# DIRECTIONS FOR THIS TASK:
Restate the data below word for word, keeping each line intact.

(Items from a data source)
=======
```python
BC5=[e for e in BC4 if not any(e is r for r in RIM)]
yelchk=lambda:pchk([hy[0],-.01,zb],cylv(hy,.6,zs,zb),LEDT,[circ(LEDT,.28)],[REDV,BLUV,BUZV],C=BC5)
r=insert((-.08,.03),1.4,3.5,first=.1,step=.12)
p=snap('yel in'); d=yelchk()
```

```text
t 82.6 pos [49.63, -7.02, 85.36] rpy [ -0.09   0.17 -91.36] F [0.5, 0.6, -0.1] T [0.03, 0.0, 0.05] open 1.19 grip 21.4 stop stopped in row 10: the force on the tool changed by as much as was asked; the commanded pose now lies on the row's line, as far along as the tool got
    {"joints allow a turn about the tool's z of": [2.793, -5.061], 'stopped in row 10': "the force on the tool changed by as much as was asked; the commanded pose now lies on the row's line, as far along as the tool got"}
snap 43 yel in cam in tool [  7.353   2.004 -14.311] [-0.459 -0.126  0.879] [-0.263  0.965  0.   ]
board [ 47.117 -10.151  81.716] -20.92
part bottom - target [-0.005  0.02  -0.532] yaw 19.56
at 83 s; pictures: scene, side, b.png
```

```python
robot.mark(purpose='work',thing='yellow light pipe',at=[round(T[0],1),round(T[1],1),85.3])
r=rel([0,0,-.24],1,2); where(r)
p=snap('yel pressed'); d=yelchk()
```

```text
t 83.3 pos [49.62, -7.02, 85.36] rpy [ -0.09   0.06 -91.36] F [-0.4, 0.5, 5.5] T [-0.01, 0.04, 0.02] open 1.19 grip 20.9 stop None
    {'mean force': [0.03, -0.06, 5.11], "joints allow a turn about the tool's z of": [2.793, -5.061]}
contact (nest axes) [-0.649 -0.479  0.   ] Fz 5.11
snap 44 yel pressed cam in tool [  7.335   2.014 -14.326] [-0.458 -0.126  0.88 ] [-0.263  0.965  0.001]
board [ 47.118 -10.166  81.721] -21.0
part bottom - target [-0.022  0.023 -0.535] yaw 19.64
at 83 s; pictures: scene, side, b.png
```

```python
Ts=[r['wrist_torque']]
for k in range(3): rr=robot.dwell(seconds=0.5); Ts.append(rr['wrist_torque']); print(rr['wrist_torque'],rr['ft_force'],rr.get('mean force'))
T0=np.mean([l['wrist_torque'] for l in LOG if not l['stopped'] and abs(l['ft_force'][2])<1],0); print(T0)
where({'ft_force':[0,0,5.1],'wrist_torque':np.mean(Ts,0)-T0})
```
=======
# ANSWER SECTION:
```python
BC5=[e for e in BC4 if not any(e is r for r in RIM)]
yelchk=lambda:pchk([hy[0],-.01,zb],cylv(hy,.6,zs,zb),LEDT,[circ(LEDT,.28)],[REDV,BLUV,BUZV],C=BC5)
r=insert((-.08,.03),1.4,3.5,first=.1,step=.12)
p=snap('yel in'); d=yelchk()
```

```text
t 82.6 pos [49.63, -7.02, 85.36] rpy [ -0.09   0.17 -91.36] F [0.5, 0.6, -0.1] T [0.03, 0.0, 0.05] open 1.19 grip 21.4 stop stopped in row 10: the force on the tool changed by as much as was asked; the commanded pose now lies on the row's line, as far along as the tool got
    {"joints allow a turn about the tool's z of": [2.793, -5.061], 'stopped in row 10': "the force on the tool changed by as much as was asked; the commanded pose now lies on the row's line, as far along as the tool got"}
snap 43 yel in cam in tool [  7.353   2.004 -14.311] [-0.459 -0.126  0.879] [-0.263  0.965  0.   ]
board [ 47.117 -10.151  81.716] -20.92
part bottom - target [-0.005  0.02  -0.532] yaw 19.56
at 83 s; pictures: scene, side, b.png
```

```python
robot.mark(purpose='work',thing='yellow light pipe',at=[round(T[0],1),round(T[1],1),85.3])
r=rel([0,0,-.24],1,2); where(r)
p=snap('yel pressed'); d=yelchk()
```

```text
t 83.3 pos [49.62, -7.02, 85.36] rpy [ -0.09   0.06 -91.36] F [-0.4, 0.5, 5.5] T [-0.01, 0.04, 0.02] open 1.19 grip 20.9 stop None
    {'mean force': [0.03, -0.06, 5.11], "joints allow a turn about the tool's z of": [2.793, -5.061]}
contact (nest axes) [-0.649 -0.479  0.   ] Fz 5.11
snap 44 yel pressed cam in tool [  7.335   2.014 -14.326] [-0.458 -0.126  0.88 ] [-0.263  0.965  0.001]
board [ 47.118 -10.166  81.721] -21.0
part bottom - target [-0.022  0.023 -0.535] yaw 19.64
at 83 s; pictures: scene, side, b.png
```

```python
Ts=[r['wrist_torque']]
for k in range(3): rr=robot.dwell(seconds=0.5); Ts.append(rr['wrist_torque']); print(rr['wrist_torque'],rr['ft_force'],rr.get('mean force'))
T0=np.mean([l['wrist_torque'] for l in LOG if not l['stopped'] and abs(l['ft_force'][2])<1],0); print(T0)
where({'ft_force':[0,0,5.1],'wrist_torque':np.mean(Ts,0)-T0})
```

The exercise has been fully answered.